Public comment on potential revisions to its Process Safety Management standard designed to prevent major chemical “incidents” is requested by the Department of Labor. The request for information comes on the heels of President Obama’s Executive Order 13650 issued after the West, Texas, chemical plant explosion that killed 15, with ammonium nitrate identified as the cause.

In addition to comments on the PSM standard, the Occupational Safety and Health Administration wants “input on potential updates” to its explosives and blasting agents, flammable liquids and spray finishing standards. The agency is also seeking information on specific rulemaking and policy options and the workplace hazards they address. The request for information can be read here.

 

Waterways Council Pushes for Olmsted Money in WRDA Conference

As conferees continue to negotiate a compromise bill between House and Senate versions of the Water Resources Development Act, the Waterways Council sent a letter to the conference committee urging it to accept Senate language funding the Olmsted lock and dam project. WRDA provides authority and funding for building and maintaining U.S. waterways, locks and dams and environmental controls.

The Senate bill would dedicate full funding to complete the Olmsted dam, which is still incomplete and carries a price tag of about $3.1 billion. The dam was authorized in 1988 at a cost of $775 million. The council and several state ag groups that signed the letter said this diverts much-needed funding from the other 25 lock and dam projects under U.S. Army Corps of Engineers authority.
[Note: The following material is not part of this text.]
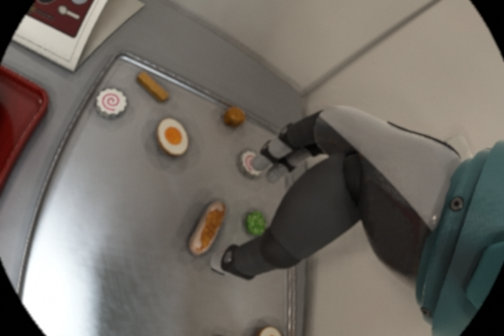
If fully funded, as called for in the Senate bill, other projects would receive an additional $164 million in Waterways Trust Fund monies that would be freed up as a result.
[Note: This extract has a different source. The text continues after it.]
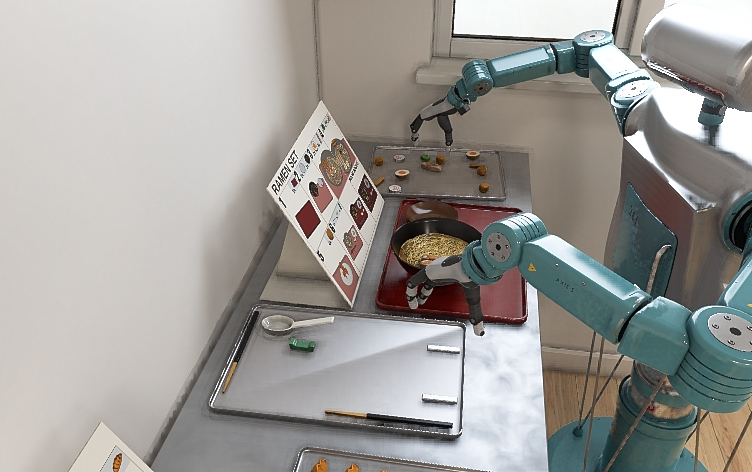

The group again asked conferees to increase the trust fund user fee to help fund waterways projects, indicating the current 20-cent-per-gallon fuel user fee should be set at 26 cents to 29 cents per gallon.

 

Net Farm Income Up Again; USDA Increases Ag Export Forecast

Net farm income in 2013 will hit $131 billion, the highest since 1973 and 15.1 percent higher than in 2012, the U.S. Department of Agriculture reported recently. Ag exports are partly responsible; they are projected to hit $137 billion in fiscal 2014. The export figure is up $2 billion from August but lags a year ago by $3.9 billion, USDA said. Livestock, dairy and poultry exports are set at $31.8 billion, $700 million higher than projected in the August report.

Net cash income is forecast at $129.7 billion, down more than 3 percent from 2012. Ag imports are projected to hit a record $109.5 billion, $5.7 billion more than in 2012.